You cannot evict a tenant yourself but you can apply to the county court to get your property back. In certain cases you can use an accelerated possession procedure which can avoid the need for a court hearing. For further guidance seek advice from a solicitor or contact us. For possession information visit www.hmcourts-service.gov.uk
Can the tenant be evicted as soon as I have a possession order?
If the court orders possession on one of the mandatory grounds, the tenant will have to leave on the date specified in the court order – this is called an absolute possession order. If the court orders possession on one of the discretionary grounds, it can either grant an absolute possession order or it may allow the tenant to stay on in the property provided he or she meets certain conditions – for example, paying back an amount of rent arrears each week. This is called a suspended possession order and the tenant cannot be evicted provided that he or she meets the conditions.
You cannot evict the tenant yourself. If he or she still refuses to leave after the date specified in the order, you must seek a warrant for eviction from the court. The court will arrange for bailiffs to evict the tenant.
What happens if the tenant breaches the conditions of a suspended possession order?
You may apply to the court for an absolute possession order or a warrant for possession, depending on the terms of the suspended order.
Can I ask the tenant to pay rent after I have served a notice seeking possession?
You can ask the tenant to pay rent until the date of possession granted by the court. If the tenant refuses to leave after the date in the court possession order and you ask him or her to pay rent, there is a danger that the court could rule that a new tenancy has arisen. However the tenant is liable to pay you damages for continued occupation of the property (known as mesne profits). You should seek legal advice in these circumstances.
Can the court order the tenant to pay back all the rent he or she owes?
If possession is ordered on the grounds of rent arrears, the court will normally order the tenant to pay back the rent owed at a rate appropriate to his or her circumstances. If asked to consider it, the court may also award a sum to cover interest on the outstanding rent.

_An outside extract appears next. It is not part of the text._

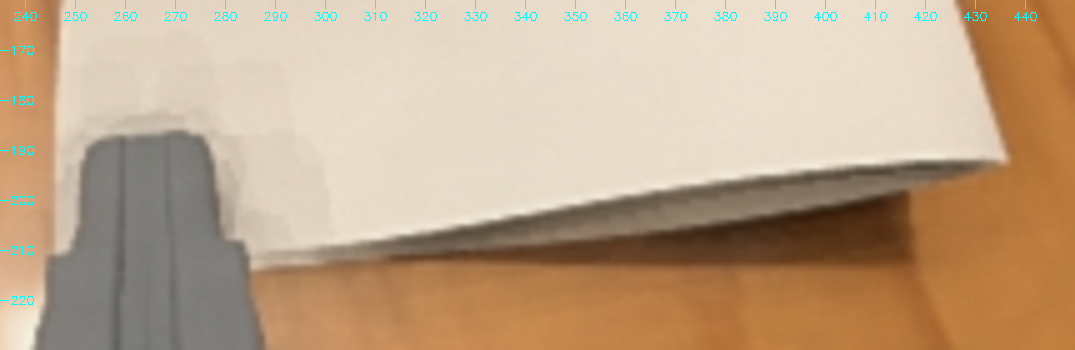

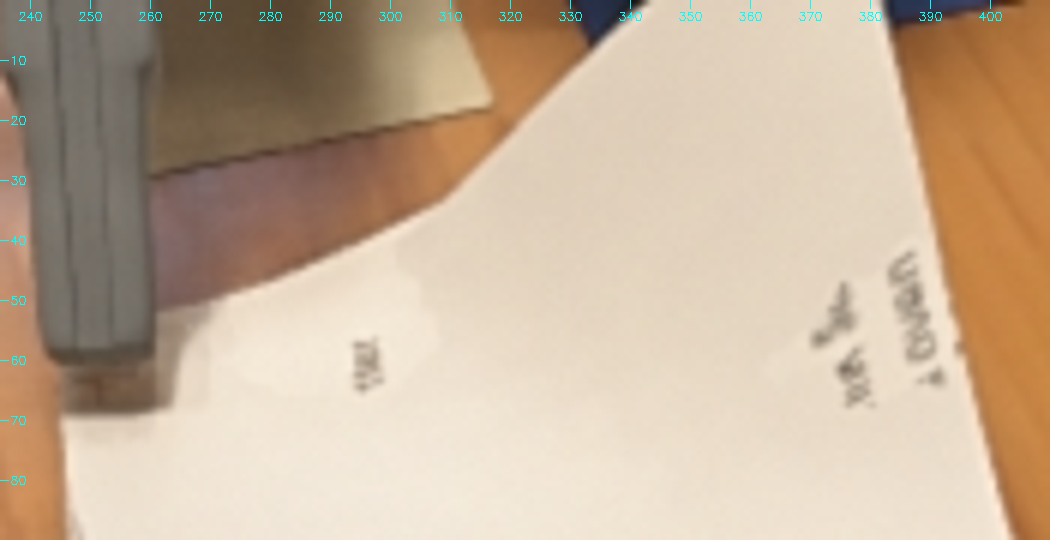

If the amount of money the tenant owes is £5,000 or less, you could make a claim through the small claims court (county court) which is cheaper than claiming formally through the main court. If the tenant does not contest the claim, there will be no need for a court hearing.
If he or she does, there will be an arbitration hearing unless your case is too difficult to be dealt with under the small claims procedure and then it will be transferred to the open court. You should apply to the county court to make an application for small claims court proceedings.
Remember, a person who is convicted by magistrates of an offence under the Protection from Eviction Act 1977 may have to pay a fine or be sent to prison for six months, or both. If the case goes to the Crown Court, the punishment can be prison for up to two years, or a fine, or both.